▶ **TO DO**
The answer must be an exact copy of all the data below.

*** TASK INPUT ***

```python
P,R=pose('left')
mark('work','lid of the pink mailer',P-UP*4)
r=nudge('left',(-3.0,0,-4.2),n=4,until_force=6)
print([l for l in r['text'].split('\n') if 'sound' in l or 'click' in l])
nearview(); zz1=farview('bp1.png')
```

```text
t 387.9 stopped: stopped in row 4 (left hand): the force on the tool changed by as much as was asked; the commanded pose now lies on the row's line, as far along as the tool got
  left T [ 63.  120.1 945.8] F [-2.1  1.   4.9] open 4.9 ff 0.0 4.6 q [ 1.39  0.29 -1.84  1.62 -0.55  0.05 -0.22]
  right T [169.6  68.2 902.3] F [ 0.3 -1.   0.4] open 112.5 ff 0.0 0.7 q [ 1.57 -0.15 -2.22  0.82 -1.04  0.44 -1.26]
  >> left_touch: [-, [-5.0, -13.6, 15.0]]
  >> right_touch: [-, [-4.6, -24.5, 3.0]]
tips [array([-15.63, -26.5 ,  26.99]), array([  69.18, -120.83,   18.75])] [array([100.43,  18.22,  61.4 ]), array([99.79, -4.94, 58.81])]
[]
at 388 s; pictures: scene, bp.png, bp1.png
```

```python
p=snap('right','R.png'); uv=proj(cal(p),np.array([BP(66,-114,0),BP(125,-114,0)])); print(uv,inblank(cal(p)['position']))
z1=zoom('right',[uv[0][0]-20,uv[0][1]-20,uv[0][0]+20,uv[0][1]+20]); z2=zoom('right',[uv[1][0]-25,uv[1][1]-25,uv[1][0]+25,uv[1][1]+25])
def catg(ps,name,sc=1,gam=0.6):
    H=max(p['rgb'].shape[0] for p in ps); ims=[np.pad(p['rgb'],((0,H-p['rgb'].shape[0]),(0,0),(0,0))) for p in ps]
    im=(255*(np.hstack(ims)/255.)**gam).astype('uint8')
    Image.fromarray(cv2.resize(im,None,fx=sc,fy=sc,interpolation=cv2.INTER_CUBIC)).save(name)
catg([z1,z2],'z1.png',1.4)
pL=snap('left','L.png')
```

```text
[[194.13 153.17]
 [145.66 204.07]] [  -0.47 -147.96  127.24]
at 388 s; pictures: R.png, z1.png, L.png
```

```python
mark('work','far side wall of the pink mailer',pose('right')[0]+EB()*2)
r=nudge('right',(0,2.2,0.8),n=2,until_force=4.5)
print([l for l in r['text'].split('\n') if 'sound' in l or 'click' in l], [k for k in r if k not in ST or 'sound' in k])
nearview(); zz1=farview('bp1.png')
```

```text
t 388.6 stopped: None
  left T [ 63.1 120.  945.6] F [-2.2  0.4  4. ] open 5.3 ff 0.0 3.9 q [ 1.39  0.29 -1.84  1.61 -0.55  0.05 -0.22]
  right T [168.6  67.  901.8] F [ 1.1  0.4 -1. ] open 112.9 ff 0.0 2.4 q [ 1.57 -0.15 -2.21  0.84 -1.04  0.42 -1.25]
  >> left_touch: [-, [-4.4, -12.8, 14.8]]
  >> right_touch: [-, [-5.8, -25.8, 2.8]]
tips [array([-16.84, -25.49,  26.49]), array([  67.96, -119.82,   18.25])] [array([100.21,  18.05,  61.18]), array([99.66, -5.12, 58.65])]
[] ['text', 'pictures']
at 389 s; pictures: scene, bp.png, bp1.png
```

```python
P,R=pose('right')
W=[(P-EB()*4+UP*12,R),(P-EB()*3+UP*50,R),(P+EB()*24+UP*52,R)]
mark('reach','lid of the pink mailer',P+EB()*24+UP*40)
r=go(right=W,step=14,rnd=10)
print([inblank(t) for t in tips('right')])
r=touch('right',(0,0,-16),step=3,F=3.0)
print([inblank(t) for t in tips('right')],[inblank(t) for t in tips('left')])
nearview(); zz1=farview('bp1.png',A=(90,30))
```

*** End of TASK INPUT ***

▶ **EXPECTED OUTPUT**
```python
P,R=pose('left')
mark('work','lid of the pink mailer',P-UP*4)
r=nudge('left',(-3.0,0,-4.2),n=4,until_force=6)
print([l for l in r['text'].split('\n') if 'sound' in l or 'click' in l])
nearview(); zz1=farview('bp1.png')
```

```text
t 387.9 stopped: stopped in row 4 (left hand): the force on the tool changed by as much as was asked; the commanded pose now lies on the row's line, as far along as the tool got
  left T [ 63.  120.1 945.8] F [-2.1  1.   4.9] open 4.9 ff 0.0 4.6 q [ 1.39  0.29 -1.84  1.62 -0.55  0.05 -0.22]
  right T [169.6  68.2 902.3] F [ 0.3 -1.   0.4] open 112.5 ff 0.0 0.7 q [ 1.57 -0.15 -2.22  0.82 -1.04  0.44 -1.26]
  >> left_touch: [-, [-5.0, -13.6, 15.0]]
  >> right_touch: [-, [-4.6, -24.5, 3.0]]
tips [array([-15.63, -26.5 ,  26.99]), array([  69.18, -120.83,   18.75])] [array([100.43,  18.22,  61.4 ]), array([99.79, -4.94, 58.81])]
[]
at 388 s; pictures: scene, bp.png, bp1.png
```

```python
p=snap('right','R.png'); uv=proj(cal(p),np.array([BP(66,-114,0),BP(125,-114,0)])); print(uv,inblank(cal(p)['position']))
z1=zoom('right',[uv[0][0]-20,uv[0][1]-20,uv[0][0]+20,uv[0][1]+20]); z2=zoom('right',[uv[1][0]-25,uv[1][1]-25,uv[1][0]+25,uv[1][1]+25])
def catg(ps,name,sc=1,gam=0.6):
    H=max(p['rgb'].shape[0] for p in ps); ims=[np.pad(p['rgb'],((0,H-p['rgb'].shape[0]),(0,0),(0,0))) for p in ps]
    im=(255*(np.hstack(ims)/255.)**gam).astype('uint8')
    Image.fromarray(cv2.resize(im,None,fx=sc,fy=sc,interpolation=cv2.INTER_CUBIC)).save(name)
catg([z1,z2],'z1.png',1.4)
pL=snap('left','L.png')
```

```text
[[194.13 153.17]
 [145.66 204.07]] [  -0.47 -147.96  127.24]
at 388 s; pictures: R.png, z1.png, L.png
```

```python
mark('work','far side wall of the pink mailer',pose('right')[0]+EB()*2)
r=nudge('right',(0,2.2,0.8),n=2,until_force=4.5)
print([l for l in r['text'].split('\n') if 'sound' in l or 'click' in l], [k for k in r if k not in ST or 'sound' in k])
nearview(); zz1=farview('bp1.png')
```

```text
t 388.6 stopped: None
  left T [ 63.1 120.  945.6] F [-2.2  0.4  4. ] open 5.3 ff 0.0 3.9 q [ 1.39  0.29 -1.84  1.61 -0.55  0.05 -0.22]
  right T [168.6  67.  901.8] F [ 1.1  0.4 -1. ] open 112.9 ff 0.0 2.4 q [ 1.57 -0.15 -2.21  0.84 -1.04  0.42 -1.25]
  >> left_touch: [-, [-4.4, -12.8, 14.8]]
  >> right_touch: [-, [-5.8, -25.8, 2.8]]
tips [array([-16.84, -25.49,  26.49]), array([  67.96, -119.82,   18.25])] [array([100.21,  18.05,  61.18]), array([99.66, -5.12, 58.65])]
[] ['text', 'pictures']
at 389 s; pictures: scene, bp.png, bp1.png
```

```python
P,R=pose('right')
W=[(P-EB()*4+UP*12,R),(P-EB()*3+UP*50,R),(P+EB()*24+UP*52,R)]
mark('reach','lid of the pink mailer',P+EB()*24+UP*40)
r=go(right=W,step=14,rnd=10)
print([inblank(t) for t in tips('right')])
r=touch('right',(0,0,-16),step=3,F=3.0)
print([inblank(t) for t in tips('right')],[inblank(t) for t in tips('left')])
nearview(); zz1=farview('bp1.png',A=(90,30))
```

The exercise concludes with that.